Les députés ont adoptés la réforme sur les ruptures conventionnelles.
Résumé de l’article
Les députés ont adopté le 26 mai 2026 le projet de loi transposant l’avenant à la convention d’assurance chômage (négocié en février 2026 entre patronat et une partie des syndicats : Medef, CPME, U2P, CFDT, CFTC, FO).
Le cœur de la réforme porte sur les ruptures conventionnelles (RC) :
Réduction de la durée
maximale d’indemnisation chômage pour les salariés
partant via une RC :
- Moins de 55
ans : passage de 18 à 15 mois. ´
- 55 ans et
plus :
passage à 20,5 mois (contre 22,5 mois auparavant, et jusqu’à
27 mois pour les plus de 57 ans).
- Accompagnement
renforcé par France Travail (dès le premier entretien) et contrôles
plus stricts pour accélérer le retour à l’emploi.
Les sanctions existent
déjà (21 % des indemnisés post-RC ont été sanctionnés fin 2025 pour recherche
insuffisante d’emploi).
Objectif affiché : freiner le « phénomène » des RC (515 000 en 2024, soit plus d’un quart des dépenses chômage), réintégrer plus vite des profils souvent qualifiés, et réaliser environ 1 milliard d’euros d’économies annuelles à régime de croisière, avec 15 000 retours à l’emploi supplémentaires par an.
La mise en œuvre effective est prévue après un vote final à l’Assemblée (2 juin) et un décret (visant septembre 2026).
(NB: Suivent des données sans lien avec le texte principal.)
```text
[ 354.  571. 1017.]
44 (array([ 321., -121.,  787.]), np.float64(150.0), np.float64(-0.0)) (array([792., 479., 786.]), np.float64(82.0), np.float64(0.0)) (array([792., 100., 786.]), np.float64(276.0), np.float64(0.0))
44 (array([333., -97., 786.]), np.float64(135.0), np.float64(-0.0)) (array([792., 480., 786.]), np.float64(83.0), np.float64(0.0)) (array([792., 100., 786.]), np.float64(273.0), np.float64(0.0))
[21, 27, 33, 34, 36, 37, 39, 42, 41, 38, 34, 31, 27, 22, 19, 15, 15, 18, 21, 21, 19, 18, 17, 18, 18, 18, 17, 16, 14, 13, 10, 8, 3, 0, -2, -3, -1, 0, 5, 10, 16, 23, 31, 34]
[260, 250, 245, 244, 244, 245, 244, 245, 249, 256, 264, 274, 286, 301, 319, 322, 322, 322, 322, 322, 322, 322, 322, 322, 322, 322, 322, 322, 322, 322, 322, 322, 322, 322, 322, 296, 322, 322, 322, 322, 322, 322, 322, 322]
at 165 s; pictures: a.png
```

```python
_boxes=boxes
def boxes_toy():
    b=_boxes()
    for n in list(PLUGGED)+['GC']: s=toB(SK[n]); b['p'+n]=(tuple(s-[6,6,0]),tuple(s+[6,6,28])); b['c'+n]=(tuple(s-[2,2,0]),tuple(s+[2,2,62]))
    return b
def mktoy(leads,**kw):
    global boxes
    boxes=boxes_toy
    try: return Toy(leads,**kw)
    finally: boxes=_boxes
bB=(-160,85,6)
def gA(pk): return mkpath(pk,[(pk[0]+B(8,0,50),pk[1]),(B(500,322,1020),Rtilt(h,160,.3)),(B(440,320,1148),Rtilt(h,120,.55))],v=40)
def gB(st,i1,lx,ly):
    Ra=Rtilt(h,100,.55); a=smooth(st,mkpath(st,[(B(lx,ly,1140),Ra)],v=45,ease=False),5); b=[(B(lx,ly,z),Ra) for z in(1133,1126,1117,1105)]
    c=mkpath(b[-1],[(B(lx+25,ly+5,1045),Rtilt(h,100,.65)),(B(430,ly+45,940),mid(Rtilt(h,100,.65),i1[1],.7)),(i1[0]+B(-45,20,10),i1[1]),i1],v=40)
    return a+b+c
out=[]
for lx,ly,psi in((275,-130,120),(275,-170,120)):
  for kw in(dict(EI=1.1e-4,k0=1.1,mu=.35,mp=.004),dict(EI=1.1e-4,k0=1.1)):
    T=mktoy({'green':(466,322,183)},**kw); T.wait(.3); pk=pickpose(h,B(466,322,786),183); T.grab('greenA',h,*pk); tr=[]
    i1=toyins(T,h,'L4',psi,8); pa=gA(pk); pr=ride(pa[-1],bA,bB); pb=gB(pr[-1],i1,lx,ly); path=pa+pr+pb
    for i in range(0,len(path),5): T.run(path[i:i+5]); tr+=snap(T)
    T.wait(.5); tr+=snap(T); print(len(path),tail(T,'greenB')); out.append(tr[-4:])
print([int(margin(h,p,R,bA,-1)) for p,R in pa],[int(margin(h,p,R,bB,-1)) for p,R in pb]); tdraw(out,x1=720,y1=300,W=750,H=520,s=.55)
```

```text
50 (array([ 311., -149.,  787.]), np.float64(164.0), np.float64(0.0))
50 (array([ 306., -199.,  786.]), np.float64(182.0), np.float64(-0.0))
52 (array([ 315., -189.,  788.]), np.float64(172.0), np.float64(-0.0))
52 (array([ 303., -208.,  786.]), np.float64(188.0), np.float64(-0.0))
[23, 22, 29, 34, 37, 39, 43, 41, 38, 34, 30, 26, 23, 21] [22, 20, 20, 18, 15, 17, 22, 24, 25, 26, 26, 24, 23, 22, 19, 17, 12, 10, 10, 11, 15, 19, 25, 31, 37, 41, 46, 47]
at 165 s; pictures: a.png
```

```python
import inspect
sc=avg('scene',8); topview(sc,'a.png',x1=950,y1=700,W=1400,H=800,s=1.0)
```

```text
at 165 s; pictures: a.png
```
D’ici là, les anciennes règles s’appliquent.
Autres changements importants (complétant l’article)
- Depuis le 1er janvier 2026 (LFSS 2026) : la contribution patronale sur la part exonérée des indemnités de rupture conventionnelle passe de 30 % à 40 %. Cela augmente nettement le coût pour l’employeur.
Pourquoi les salariés sont (largement) perdants et ont moins intérêt à utiliser ce dispositif ?
La rupture conventionnelle était attractive car elle permettait un départ négocié avec
- Indemnité spécifique (au moins légale, souvent plus élevée).
- Droits au chômage complet (comme un licenciement).
- Exonérations fiscales et sociales sur une partie de l’indemnité.
- Moins de contentieux qu’un licenciement.
Avec la réforme, plusieurs tableaux sont défavorables aux salariés :
1. Moins de chômage : Vous percevez des allocations pendant une durée nettement plus courte (perte de 3 à 6,5 mois selon l’âge). C’est une perte financière directe importante, surtout si vous ne retrouvez pas vite un emploi. Les seniors (qui utilisaient beaucoup la RC) sont particulièrement touchés.
2. Pression accrue pour retrouver du travail : Accompagnement renforcé + contrôles plus stricts de France Travail = risque plus élevé de radiation ou de sanctions si vous ne cherchez pas « activement » (voyages, reconversion lente, etc., deviennent plus risqués).
3. Négociation plus difficile : L’employeur paie plus cher (contribution à 40 % + indemnité). Il sera donc moins enclin à accepter une RC ou à proposer une indemnité élevée. Beaucoup d’entreprises préféreront désormais d’autres voies (licenciement économique, démission avec accord, ou rien du tout).
4. Perte d’attractivité globale : La RC devient un dispositif « moins confortable ». Pour un salarié qui veut partir, la démission pure (sans chômage) ou un licenciement (si négociable) peuvent parfois s’avérer comparables ou meilleurs, selon le contexte. Les employeurs, eux, gagnent en marge de manœuvre pour limiter les départs « de confort ».
En résumé : le salarié perd du temps d’indemnisation, subit plus de pression, et obtient potentiellement une indemnité moindre, tandis que l’objectif explicite de la réforme est de rendre la RC moins attractive pour réduire son usage.
C’est pourquoi de nombreux observateurs et vidéos/conseils disent désormais aux salariés : « Évitez de demander une RC si possible, ou négociez très dur ».